ArtBlocks è uno degli esempi di piattaforma più famosi in questo ambito che, giusto per dare due numeri, ha fruttato quasi un miliardo di dollari per gli artisti partecipanti alla sua community nel solo 2021.

Fin dall’inizio, l’offerta della piattaforma includeva opere che utilizzavano una firma “hash” casuale (codice alfanumerico univoco che serve come un indirizzo online per un determinato asset), generata nel momento in cui un NFT viene aggiunto alla blockchain.

E per dare una misura di come può arrivare a funzionare tutto il concept, basti pensare che ci sono collezioni in cui l’opera generata randomicamente viene effettuata proprio al momento dell’acquisto, lasciando l’acquirente senza sapere quale sia l’opera che si ritroverà tra le mani.

Le prospettive dell’arte NFT

Se l’arte generativa in quanto tale differisce, come detto, dalle collezioni NFT più popolari, è anche vero che gli aspetti comuni non sono pochi. Del resto, uno dei più famosi lavori, Autoglyphs, è stato realizzato da Larva Labs, ovvero la società che sta dietro allo sviluppo della famosissima collezione CryptoPunks.

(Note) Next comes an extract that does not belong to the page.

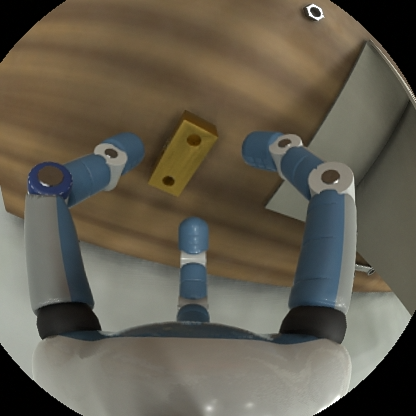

Questi “Autoglyphs” consistono in una collezione di 512 motivi in bianco e nero, sviluppati su Ethereum, e che sono riusciti a raggiungere un volume di vendite, ad oggi, di circa 40 milioni di dollari.

Oppure, ancora, hanno aqcuisito una certa notorietà i meccanismi di intelligenza artificiale per produrre immagini in movimento, strutturate basate su fotografie. E che quindi trascendono i limiti degli stessi smart contract, aggiungendo un ulteriore layer di complessità, ma sempre nell’ambito dell’arte generativa.

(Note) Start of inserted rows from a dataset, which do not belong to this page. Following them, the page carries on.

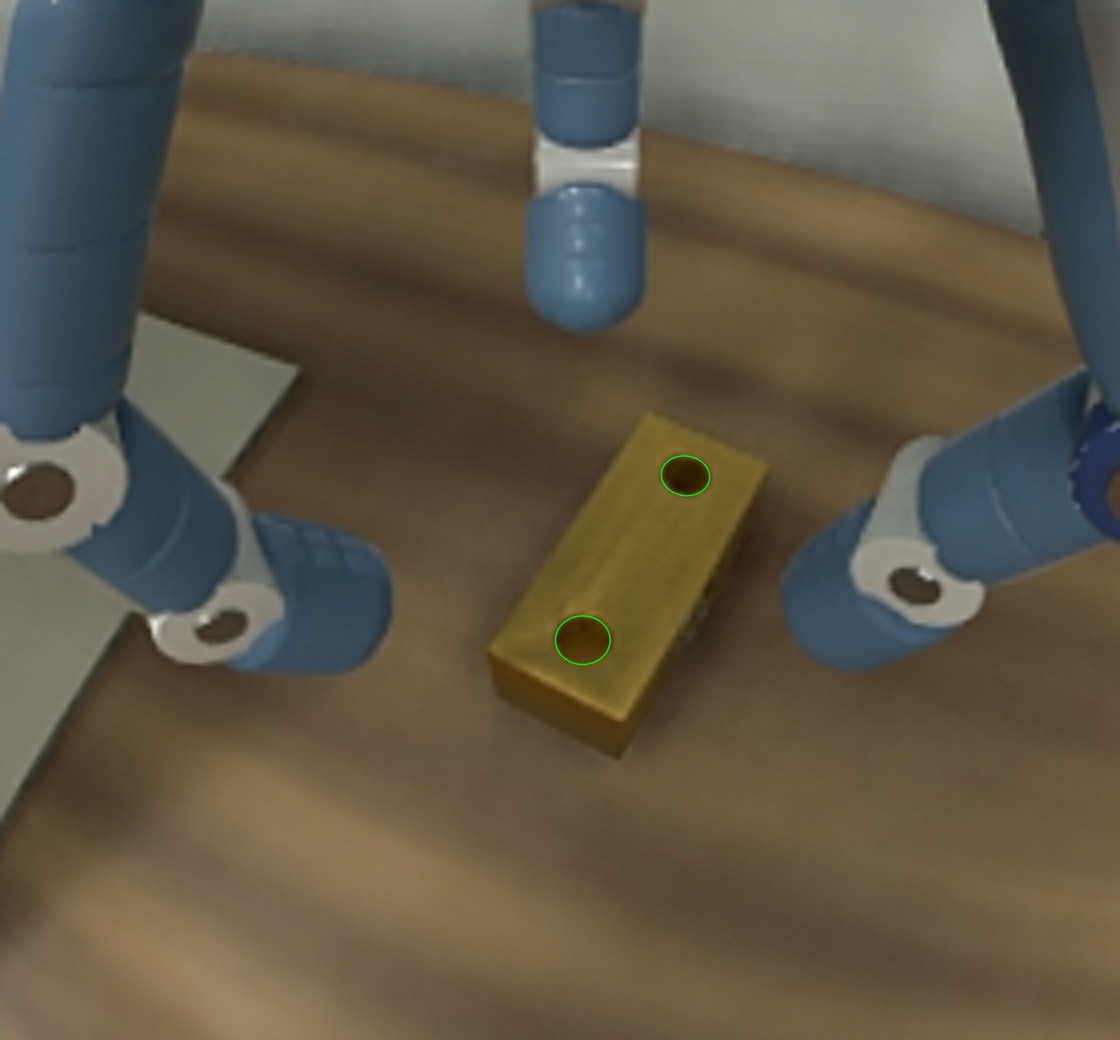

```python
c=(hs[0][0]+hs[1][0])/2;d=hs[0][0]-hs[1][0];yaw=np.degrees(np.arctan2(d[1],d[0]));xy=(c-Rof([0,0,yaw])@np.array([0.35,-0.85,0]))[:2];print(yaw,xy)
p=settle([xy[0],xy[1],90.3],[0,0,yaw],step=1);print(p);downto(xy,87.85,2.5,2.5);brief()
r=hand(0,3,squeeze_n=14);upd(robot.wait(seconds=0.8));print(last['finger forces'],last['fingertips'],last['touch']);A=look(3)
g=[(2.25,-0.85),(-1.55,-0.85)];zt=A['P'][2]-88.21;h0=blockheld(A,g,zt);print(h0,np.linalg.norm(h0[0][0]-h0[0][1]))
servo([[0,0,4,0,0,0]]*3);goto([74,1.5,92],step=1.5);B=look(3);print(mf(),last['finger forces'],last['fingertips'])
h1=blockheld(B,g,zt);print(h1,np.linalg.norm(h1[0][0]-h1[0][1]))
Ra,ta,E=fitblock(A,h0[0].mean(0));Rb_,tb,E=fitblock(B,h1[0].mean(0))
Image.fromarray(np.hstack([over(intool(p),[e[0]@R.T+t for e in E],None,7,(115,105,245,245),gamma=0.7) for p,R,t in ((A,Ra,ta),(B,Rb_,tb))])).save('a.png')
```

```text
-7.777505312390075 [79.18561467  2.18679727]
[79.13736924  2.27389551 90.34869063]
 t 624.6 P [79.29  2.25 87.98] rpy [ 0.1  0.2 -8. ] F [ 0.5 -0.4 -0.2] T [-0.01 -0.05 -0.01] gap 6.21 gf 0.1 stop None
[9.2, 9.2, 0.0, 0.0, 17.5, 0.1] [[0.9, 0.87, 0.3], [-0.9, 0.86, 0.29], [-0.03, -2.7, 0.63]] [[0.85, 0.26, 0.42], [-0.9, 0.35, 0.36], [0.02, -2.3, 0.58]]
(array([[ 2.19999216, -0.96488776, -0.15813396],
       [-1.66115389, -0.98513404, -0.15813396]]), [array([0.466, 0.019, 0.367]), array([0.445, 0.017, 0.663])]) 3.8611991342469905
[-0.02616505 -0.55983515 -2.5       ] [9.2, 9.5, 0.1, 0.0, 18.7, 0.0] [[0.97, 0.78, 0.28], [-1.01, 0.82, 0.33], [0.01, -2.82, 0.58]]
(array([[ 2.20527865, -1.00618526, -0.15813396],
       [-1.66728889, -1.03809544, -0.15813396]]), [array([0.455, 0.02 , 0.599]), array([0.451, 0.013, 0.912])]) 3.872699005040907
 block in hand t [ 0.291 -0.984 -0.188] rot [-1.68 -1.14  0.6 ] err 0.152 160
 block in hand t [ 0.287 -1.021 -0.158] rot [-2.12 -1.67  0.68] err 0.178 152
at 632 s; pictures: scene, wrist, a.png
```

Come tutti gli altri NFT, infine, anche vere e proprie opere d’arte possono essere acquistate sulla varietà di marketplace disponibili. Partendo dal più famoso OpenSea, passando per Nifty Gateway, fino alle piattaforme pià specializzate come la già citata Art Block o Brain Drops. Addirittura, l’ecosistema Tezos ha lanciato una propria piattaforma per il settore, chiamata Fxhash.

Per concludere, sebbene il mercato NFT abbia visto un calo drastico in volumi di vendita per tutto il 2022, questo continua ad essere un trampolino di lancio per artisti digitali, nonché una vetrina del tutto nuova per un genere di opere quasi completamente ignorato per 50 anni, e ora completamente rinnovato.